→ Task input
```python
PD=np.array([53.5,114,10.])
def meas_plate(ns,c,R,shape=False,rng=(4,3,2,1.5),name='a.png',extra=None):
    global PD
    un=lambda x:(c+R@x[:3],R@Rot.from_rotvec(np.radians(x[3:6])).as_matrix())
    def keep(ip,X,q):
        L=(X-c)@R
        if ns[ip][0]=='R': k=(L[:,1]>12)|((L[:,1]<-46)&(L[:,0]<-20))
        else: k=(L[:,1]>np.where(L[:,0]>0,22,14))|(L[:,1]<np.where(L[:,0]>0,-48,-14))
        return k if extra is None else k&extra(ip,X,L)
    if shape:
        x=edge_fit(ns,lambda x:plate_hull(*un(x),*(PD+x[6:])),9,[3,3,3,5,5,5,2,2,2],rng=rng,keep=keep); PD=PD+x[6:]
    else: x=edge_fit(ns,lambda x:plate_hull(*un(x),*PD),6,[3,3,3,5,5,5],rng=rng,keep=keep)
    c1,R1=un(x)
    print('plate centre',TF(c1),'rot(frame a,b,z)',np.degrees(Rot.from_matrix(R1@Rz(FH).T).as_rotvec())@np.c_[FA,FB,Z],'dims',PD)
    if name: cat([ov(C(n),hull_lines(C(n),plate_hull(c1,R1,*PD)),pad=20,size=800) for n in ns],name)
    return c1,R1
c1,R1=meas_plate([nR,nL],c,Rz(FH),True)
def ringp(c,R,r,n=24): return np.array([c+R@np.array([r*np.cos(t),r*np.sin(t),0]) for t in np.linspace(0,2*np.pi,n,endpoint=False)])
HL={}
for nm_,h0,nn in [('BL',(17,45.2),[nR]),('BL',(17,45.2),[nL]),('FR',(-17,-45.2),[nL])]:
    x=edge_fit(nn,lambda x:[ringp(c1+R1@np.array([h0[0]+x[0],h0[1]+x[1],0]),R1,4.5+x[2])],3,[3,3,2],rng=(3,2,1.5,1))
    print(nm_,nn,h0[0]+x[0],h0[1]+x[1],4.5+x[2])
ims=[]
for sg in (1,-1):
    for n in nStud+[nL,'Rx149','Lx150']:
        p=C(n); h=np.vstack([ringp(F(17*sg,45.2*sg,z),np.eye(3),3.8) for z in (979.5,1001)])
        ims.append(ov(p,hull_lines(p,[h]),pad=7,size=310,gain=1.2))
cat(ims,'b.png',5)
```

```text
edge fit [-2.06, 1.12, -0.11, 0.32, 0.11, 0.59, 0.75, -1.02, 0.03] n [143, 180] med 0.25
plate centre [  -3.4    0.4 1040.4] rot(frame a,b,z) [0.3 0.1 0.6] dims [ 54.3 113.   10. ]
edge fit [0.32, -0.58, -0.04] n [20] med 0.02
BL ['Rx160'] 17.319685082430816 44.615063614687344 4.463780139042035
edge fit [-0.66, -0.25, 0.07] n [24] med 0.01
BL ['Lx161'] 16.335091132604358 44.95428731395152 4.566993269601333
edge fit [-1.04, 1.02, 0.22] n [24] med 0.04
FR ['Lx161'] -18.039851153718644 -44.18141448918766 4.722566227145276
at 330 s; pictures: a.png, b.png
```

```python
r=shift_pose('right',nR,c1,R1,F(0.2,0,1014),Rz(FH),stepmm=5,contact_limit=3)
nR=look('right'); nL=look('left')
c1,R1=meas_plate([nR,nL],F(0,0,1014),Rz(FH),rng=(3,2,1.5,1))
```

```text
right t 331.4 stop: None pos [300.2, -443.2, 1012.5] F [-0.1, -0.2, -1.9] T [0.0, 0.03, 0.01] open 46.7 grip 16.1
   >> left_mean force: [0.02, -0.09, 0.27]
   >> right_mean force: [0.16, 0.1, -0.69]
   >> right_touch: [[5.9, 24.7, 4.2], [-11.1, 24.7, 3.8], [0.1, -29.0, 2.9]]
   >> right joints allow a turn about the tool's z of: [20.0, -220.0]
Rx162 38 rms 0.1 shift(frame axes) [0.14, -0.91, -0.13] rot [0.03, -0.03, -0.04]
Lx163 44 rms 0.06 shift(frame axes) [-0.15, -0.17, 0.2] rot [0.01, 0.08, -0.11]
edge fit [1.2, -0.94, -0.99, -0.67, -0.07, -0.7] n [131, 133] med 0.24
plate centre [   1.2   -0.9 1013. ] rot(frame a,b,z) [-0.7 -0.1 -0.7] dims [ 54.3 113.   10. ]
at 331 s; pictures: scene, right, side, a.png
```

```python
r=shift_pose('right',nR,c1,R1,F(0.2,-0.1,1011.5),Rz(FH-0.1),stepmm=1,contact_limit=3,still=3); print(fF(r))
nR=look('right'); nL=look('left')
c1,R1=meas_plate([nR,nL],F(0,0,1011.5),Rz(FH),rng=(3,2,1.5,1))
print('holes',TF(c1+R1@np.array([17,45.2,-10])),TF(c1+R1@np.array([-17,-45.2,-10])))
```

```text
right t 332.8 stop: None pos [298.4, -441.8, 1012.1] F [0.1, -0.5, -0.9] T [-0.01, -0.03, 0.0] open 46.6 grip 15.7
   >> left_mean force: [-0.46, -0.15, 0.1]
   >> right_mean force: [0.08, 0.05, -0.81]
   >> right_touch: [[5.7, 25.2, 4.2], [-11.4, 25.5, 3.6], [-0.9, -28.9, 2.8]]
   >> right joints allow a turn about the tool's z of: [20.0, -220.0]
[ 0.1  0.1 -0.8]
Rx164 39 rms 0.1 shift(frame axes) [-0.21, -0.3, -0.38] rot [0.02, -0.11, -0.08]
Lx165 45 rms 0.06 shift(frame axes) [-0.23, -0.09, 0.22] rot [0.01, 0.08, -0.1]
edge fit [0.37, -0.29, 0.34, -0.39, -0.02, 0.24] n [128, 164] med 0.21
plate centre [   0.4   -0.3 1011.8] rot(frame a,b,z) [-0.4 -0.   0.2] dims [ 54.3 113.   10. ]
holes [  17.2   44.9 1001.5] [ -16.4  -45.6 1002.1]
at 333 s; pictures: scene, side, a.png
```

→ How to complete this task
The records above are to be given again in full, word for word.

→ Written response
```python
PD=np.array([53.5,114,10.])
def meas_plate(ns,c,R,shape=False,rng=(4,3,2,1.5),name='a.png',extra=None):
    global PD
    un=lambda x:(c+R@x[:3],R@Rot.from_rotvec(np.radians(x[3:6])).as_matrix())
    def keep(ip,X,q):
        L=(X-c)@R
        if ns[ip][0]=='R': k=(L[:,1]>12)|((L[:,1]<-46)&(L[:,0]<-20))
        else: k=(L[:,1]>np.where(L[:,0]>0,22,14))|(L[:,1]<np.where(L[:,0]>0,-48,-14))
        return k if extra is None else k&extra(ip,X,L)
    if shape:
        x=edge_fit(ns,lambda x:plate_hull(*un(x),*(PD+x[6:])),9,[3,3,3,5,5,5,2,2,2],rng=rng,keep=keep); PD=PD+x[6:]
    else: x=edge_fit(ns,lambda x:plate_hull(*un(x),*PD),6,[3,3,3,5,5,5],rng=rng,keep=keep)
    c1,R1=un(x)
    print('plate centre',TF(c1),'rot(frame a,b,z)',np.degrees(Rot.from_matrix(R1@Rz(FH).T).as_rotvec())@np.c_[FA,FB,Z],'dims',PD)
    if name: cat([ov(C(n),hull_lines(C(n),plate_hull(c1,R1,*PD)),pad=20,size=800) for n in ns],name)
    return c1,R1
c1,R1=meas_plate([nR,nL],c,Rz(FH),True)
def ringp(c,R,r,n=24): return np.array([c+R@np.array([r*np.cos(t),r*np.sin(t),0]) for t in np.linspace(0,2*np.pi,n,endpoint=False)])
HL={}
for nm_,h0,nn in [('BL',(17,45.2),[nR]),('BL',(17,45.2),[nL]),('FR',(-17,-45.2),[nL])]:
    x=edge_fit(nn,lambda x:[ringp(c1+R1@np.array([h0[0]+x[0],h0[1]+x[1],0]),R1,4.5+x[2])],3,[3,3,2],rng=(3,2,1.5,1))
    print(nm_,nn,h0[0]+x[0],h0[1]+x[1],4.5+x[2])
ims=[]
for sg in (1,-1):
    for n in nStud+[nL,'Rx149','Lx150']:
        p=C(n); h=np.vstack([ringp(F(17*sg,45.2*sg,z),np.eye(3),3.8) for z in (979.5,1001)])
        ims.append(ov(p,hull_lines(p,[h]),pad=7,size=310,gain=1.2))
cat(ims,'b.png',5)
```

```text
edge fit [-2.06, 1.12, -0.11, 0.32, 0.11, 0.59, 0.75, -1.02, 0.03] n [143, 180] med 0.25
plate centre [  -3.4    0.4 1040.4] rot(frame a,b,z) [0.3 0.1 0.6] dims [ 54.3 113.   10. ]
edge fit [0.32, -0.58, -0.04] n [20] med 0.02
BL ['Rx160'] 17.319685082430816 44.615063614687344 4.463780139042035
edge fit [-0.66, -0.25, 0.07] n [24] med 0.01
BL ['Lx161'] 16.335091132604358 44.95428731395152 4.566993269601333
edge fit [-1.04, 1.02, 0.22] n [24] med 0.04
FR ['Lx161'] -18.039851153718644 -44.18141448918766 4.722566227145276
at 330 s; pictures: a.png, b.png
```

```python
r=shift_pose('right',nR,c1,R1,F(0.2,0,1014),Rz(FH),stepmm=5,contact_limit=3)
nR=look('right'); nL=look('left')
c1,R1=meas_plate([nR,nL],F(0,0,1014),Rz(FH),rng=(3,2,1.5,1))
```

```text
right t 331.4 stop: None pos [300.2, -443.2, 1012.5] F [-0.1, -0.2, -1.9] T [0.0, 0.03, 0.01] open 46.7 grip 16.1
   >> left_mean force: [0.02, -0.09, 0.27]
   >> right_mean force: [0.16, 0.1, -0.69]
   >> right_touch: [[5.9, 24.7, 4.2], [-11.1, 24.7, 3.8], [0.1, -29.0, 2.9]]
   >> right joints allow a turn about the tool's z of: [20.0, -220.0]
Rx162 38 rms 0.1 shift(frame axes) [0.14, -0.91, -0.13] rot [0.03, -0.03, -0.04]
Lx163 44 rms 0.06 shift(frame axes) [-0.15, -0.17, 0.2] rot [0.01, 0.08, -0.11]
edge fit [1.2, -0.94, -0.99, -0.67, -0.07, -0.7] n [131, 133] med 0.24
plate centre [   1.2   -0.9 1013. ] rot(frame a,b,z) [-0.7 -0.1 -0.7] dims [ 54.3 113.   10. ]
at 331 s; pictures: scene, right, side, a.png
```

```python
r=shift_pose('right',nR,c1,R1,F(0.2,-0.1,1011.5),Rz(FH-0.1),stepmm=1,contact_limit=3,still=3); print(fF(r))
nR=look('right'); nL=look('left')
c1,R1=meas_plate([nR,nL],F(0,0,1011.5),Rz(FH),rng=(3,2,1.5,1))
print('holes',TF(c1+R1@np.array([17,45.2,-10])),TF(c1+R1@np.array([-17,-45.2,-10])))
```

```text
right t 332.8 stop: None pos [298.4, -441.8, 1012.1] F [0.1, -0.5, -0.9] T [-0.01, -0.03, 0.0] open 46.6 grip 15.7
   >> left_mean force: [-0.46, -0.15, 0.1]
   >> right_mean force: [0.08, 0.05, -0.81]
   >> right_touch: [[5.7, 25.2, 4.2], [-11.4, 25.5, 3.6], [-0.9, -28.9, 2.8]]
   >> right joints allow a turn about the tool's z of: [20.0, -220.0]
[ 0.1  0.1 -0.8]
Rx164 39 rms 0.1 shift(frame axes) [-0.21, -0.3, -0.38] rot [0.02, -0.11, -0.08]
Lx165 45 rms 0.06 shift(frame axes) [-0.23, -0.09, 0.22] rot [0.01, 0.08, -0.1]
edge fit [0.37, -0.29, 0.34, -0.39, -0.02, 0.24] n [128, 164] med 0.21
plate centre [   0.4   -0.3 1011.8] rot(frame a,b,z) [-0.4 -0.   0.2] dims [ 54.3 113.   10. ]
holes [  17.2   44.9 1001.5] [ -16.4  -45.6 1002.1]
at 333 s; pictures: scene, side, a.png
```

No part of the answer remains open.